The son of Conrad Hilton, Barron Hilton was born October 23, 1927, in Dallas, and named for his mother, Mary Barron. Conrad had founded the Hilton Hotels chain eight years earlier in Cisco, and in 1930 opened the first high-rise hotel in the chain in El Paso. During the prosperous postwar years, the Hilton Hotels chain expanded, and the 1954 acquisition of the Statler Hotels chain made the Hiltons the largest hoteliers in the world -- and the first of many international hoteliers when they opened the Caribe Hilton in San Juan, Puerto Rico.

Barron married Marilyn June Hawley of Los Angeles on June 20, 1947, with whom he had eight children. At the time of the Statler acquisition, he was elected a vice president of the corporation, but continued to work outside of the hotel chain as well, running aviation and orange juice businesses and working as president of the Carte Blanche credit card company. In 1960, he founded the Los Angeles Chargers, one of the founding teams in the new American Football League -- the team lost the first two AFL championships to the Houston Oilers, and Barron relocated it to San Diego. In 1966, he assumed the presidency of the Hilton Hotels chain, and soon introduced gambling establishments to the corporation's fold.
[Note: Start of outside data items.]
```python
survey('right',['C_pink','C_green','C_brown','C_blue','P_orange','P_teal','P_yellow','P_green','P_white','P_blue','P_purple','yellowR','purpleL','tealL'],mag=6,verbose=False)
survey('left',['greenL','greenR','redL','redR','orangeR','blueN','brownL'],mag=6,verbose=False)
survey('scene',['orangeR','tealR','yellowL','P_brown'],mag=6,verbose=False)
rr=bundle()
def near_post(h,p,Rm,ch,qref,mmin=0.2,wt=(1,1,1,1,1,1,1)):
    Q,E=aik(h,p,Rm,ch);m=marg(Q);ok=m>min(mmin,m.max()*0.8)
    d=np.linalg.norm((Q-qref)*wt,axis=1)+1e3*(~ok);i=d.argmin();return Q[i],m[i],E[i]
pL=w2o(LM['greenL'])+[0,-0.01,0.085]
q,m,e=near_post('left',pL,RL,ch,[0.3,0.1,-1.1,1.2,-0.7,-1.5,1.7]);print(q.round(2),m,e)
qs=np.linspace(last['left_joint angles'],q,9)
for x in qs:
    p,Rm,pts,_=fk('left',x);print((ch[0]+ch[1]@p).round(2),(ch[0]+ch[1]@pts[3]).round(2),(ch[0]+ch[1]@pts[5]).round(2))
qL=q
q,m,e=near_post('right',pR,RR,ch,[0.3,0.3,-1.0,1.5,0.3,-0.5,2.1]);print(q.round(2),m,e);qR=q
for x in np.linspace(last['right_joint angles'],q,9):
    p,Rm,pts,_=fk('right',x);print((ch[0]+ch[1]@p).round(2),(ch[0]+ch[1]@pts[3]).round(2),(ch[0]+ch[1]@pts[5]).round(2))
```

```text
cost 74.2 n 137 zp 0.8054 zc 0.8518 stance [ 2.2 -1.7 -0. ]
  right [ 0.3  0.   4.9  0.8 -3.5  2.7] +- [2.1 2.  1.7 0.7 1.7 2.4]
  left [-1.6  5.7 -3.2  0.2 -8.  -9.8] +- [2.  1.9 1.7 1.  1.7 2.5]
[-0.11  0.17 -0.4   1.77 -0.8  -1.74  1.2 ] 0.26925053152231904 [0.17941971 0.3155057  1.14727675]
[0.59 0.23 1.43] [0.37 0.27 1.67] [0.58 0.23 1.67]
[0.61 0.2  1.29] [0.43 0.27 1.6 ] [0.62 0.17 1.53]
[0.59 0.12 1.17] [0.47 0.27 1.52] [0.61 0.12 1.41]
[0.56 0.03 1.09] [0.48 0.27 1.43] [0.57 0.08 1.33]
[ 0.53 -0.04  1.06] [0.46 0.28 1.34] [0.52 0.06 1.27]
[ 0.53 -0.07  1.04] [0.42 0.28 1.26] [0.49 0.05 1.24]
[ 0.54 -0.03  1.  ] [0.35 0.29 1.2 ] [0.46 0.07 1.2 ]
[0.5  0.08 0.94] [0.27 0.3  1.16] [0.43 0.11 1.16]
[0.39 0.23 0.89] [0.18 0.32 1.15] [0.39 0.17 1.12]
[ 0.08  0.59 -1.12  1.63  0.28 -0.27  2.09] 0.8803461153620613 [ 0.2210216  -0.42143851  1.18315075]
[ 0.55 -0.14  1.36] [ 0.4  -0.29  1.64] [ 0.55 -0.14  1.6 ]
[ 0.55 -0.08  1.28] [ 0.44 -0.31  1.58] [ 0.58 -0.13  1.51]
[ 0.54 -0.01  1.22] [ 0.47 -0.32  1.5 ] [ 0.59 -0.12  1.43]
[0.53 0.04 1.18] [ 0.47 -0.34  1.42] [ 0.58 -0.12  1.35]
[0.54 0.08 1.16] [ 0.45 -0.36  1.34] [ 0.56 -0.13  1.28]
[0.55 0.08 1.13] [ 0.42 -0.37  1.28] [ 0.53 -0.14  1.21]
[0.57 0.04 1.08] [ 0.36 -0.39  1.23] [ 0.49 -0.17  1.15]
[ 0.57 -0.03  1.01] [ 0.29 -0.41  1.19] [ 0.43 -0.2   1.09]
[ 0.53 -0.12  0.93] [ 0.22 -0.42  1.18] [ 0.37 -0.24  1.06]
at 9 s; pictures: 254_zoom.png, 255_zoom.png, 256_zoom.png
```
His brother Conrad Nicholson Hilton Jr. ("Nicky") was Elizabeth Taylor's first husband; his half-sister Francesca is the mother of Zsa Zsa Gabor. His son Rick married actress Kathy Richards, with whom he had four children: two young sons (Conrad Hughes and Barron Nicholas) and their socialite sisters, Paris and Nicky. Hilton has publicly distanced himself from the tabloid-headline behavior of his granddaughters. Like a growing number of billionaires following Warren Buffet's example, he has turned to large-scale philanthropy, announcing on Christmas Day 2007 that the bulk of his estate -- about 97 percent of $2.3 billion -- will be turned into a charitable trust governed by the Conrad N. Hilton Foundation. Conrad had similarly left most of his estate to charities when he died in 1979, but Barron contested the will and won his suit on the basis of his lifelong involvement with and guidance of the family business.